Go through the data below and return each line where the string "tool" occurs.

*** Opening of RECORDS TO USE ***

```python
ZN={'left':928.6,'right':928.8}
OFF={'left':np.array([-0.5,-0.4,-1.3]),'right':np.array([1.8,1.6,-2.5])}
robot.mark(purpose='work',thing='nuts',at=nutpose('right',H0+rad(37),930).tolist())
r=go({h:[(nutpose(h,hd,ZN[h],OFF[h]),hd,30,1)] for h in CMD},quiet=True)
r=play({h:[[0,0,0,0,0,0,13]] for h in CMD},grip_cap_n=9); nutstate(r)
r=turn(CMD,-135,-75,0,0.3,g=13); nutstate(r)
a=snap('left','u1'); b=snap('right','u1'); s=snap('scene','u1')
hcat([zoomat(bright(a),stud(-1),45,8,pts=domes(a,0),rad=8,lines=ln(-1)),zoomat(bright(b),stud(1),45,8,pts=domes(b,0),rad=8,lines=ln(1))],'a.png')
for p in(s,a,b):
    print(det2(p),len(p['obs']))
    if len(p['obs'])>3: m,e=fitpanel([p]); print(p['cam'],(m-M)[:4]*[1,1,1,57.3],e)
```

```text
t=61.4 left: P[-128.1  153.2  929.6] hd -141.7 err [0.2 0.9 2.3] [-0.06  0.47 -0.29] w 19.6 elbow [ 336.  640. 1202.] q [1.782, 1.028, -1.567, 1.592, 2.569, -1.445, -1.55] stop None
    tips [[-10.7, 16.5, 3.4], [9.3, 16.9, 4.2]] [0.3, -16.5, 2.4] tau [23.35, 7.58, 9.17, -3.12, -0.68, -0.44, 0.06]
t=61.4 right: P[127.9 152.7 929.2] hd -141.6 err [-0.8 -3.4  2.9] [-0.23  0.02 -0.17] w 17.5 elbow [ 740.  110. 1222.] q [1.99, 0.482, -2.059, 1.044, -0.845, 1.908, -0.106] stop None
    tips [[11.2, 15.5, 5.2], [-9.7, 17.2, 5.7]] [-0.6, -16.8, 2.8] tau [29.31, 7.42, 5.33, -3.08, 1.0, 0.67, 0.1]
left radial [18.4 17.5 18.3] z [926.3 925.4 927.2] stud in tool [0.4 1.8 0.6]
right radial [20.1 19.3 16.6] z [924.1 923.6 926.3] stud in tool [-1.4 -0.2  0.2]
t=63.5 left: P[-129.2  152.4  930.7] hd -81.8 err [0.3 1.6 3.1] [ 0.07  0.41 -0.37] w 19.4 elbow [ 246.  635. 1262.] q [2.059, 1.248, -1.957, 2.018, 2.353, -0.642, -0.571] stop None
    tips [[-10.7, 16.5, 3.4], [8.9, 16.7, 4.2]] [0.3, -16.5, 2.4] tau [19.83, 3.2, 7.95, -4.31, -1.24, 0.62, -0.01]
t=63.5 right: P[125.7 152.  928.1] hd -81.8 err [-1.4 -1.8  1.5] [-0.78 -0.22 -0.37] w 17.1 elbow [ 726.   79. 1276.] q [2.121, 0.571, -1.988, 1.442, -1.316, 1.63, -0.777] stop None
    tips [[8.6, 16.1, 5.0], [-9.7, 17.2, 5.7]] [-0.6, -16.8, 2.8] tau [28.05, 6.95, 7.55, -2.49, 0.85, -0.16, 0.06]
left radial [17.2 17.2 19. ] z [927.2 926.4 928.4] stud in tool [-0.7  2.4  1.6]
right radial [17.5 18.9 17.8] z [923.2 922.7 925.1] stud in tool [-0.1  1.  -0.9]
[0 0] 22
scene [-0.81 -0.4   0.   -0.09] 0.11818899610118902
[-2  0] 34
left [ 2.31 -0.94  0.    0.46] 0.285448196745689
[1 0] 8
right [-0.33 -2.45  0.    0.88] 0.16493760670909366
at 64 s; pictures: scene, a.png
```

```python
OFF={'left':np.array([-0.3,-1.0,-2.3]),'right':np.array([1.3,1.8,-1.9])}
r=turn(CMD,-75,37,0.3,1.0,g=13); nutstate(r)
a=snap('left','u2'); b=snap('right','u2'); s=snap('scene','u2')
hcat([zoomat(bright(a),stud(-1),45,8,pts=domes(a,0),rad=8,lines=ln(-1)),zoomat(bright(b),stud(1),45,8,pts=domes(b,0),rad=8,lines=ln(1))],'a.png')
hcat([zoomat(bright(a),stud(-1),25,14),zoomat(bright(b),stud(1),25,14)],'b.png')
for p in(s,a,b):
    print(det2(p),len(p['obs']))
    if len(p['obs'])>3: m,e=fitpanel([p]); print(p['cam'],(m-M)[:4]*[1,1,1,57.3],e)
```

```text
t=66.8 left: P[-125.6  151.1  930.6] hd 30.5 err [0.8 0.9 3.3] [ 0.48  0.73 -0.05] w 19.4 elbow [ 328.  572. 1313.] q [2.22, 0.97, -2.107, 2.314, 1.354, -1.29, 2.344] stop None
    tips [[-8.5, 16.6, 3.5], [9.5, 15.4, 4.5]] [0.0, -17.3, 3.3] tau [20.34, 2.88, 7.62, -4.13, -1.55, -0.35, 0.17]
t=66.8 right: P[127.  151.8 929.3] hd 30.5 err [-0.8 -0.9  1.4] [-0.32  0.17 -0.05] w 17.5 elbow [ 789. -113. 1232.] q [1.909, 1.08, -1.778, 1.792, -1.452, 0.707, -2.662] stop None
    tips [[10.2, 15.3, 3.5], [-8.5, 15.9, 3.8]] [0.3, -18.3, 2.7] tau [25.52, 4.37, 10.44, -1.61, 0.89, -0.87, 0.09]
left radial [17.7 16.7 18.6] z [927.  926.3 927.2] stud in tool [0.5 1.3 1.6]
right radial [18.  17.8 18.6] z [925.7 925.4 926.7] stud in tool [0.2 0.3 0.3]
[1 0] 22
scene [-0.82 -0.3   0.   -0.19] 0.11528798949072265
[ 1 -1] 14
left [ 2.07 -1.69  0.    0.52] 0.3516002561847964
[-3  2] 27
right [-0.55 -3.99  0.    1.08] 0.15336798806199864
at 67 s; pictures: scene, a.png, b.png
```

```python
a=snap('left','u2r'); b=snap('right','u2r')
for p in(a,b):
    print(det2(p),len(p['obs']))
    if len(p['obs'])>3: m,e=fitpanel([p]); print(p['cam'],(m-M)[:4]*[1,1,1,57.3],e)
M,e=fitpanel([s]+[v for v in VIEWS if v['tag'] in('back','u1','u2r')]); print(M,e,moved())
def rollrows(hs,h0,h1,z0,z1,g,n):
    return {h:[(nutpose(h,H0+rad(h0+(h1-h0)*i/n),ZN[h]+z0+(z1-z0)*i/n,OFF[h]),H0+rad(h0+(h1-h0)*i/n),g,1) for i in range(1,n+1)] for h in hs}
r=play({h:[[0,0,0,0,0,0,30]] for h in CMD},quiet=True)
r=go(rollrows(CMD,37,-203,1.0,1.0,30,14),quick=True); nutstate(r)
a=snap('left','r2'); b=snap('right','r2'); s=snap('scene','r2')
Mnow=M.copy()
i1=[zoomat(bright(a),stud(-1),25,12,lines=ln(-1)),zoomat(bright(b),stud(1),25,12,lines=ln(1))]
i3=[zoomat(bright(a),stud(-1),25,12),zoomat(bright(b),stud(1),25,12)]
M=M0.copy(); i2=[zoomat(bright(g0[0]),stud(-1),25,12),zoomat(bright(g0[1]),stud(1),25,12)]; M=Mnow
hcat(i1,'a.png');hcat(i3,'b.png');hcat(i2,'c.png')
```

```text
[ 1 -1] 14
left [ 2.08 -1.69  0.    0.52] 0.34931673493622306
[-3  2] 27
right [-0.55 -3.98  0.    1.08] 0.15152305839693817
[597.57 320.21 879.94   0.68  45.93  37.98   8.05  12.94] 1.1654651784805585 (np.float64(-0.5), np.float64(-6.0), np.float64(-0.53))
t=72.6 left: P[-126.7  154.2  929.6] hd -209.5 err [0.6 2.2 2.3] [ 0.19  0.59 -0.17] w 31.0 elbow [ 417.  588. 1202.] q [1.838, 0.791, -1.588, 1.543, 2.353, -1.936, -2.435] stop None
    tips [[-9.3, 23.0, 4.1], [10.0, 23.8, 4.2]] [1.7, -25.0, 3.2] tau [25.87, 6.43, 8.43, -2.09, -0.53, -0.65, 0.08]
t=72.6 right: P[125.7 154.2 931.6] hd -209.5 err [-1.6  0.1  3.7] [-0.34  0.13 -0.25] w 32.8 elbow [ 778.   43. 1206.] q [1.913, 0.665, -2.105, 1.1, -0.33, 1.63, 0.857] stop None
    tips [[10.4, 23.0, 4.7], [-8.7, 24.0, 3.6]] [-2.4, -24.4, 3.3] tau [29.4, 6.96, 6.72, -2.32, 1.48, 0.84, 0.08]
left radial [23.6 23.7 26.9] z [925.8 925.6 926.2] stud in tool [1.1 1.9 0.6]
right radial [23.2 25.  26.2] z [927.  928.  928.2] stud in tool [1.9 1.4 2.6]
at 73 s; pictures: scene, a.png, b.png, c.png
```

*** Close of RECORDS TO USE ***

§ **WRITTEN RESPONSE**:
left radial [18.4 17.5 18.3] z [926.3 925.4 927.2] stud in tool [0.4 1.8 0.6]
right radial [20.1 19.3 16.6] z [924.1 923.6 926.3] stud in tool [-1.4 -0.2  0.2]
left radial [17.2 17.2 19. ] z [927.2 926.4 928.4] stud in tool [-0.7  2.4  1.6]
right radial [17.5 18.9 17.8] z [923.2 922.7 925.1] stud in tool [-0.1  1.  -0.9]
left radial [17.7 16.7 18.6] z [927.  926.3 927.2] stud in tool [0.5 1.3 1.6]
right radial [18.  17.8 18.6] z [925.7 925.4 926.7] stud in tool [0.2 0.3 0.3]
left radial [23.6 23.7 26.9] z [925.8 925.6 926.2] stud in tool [1.1 1.9 0.6]
right radial [23.2 25.  26.2] z [927.  928.  928.2] stud in tool [1.9 1.4 2.6]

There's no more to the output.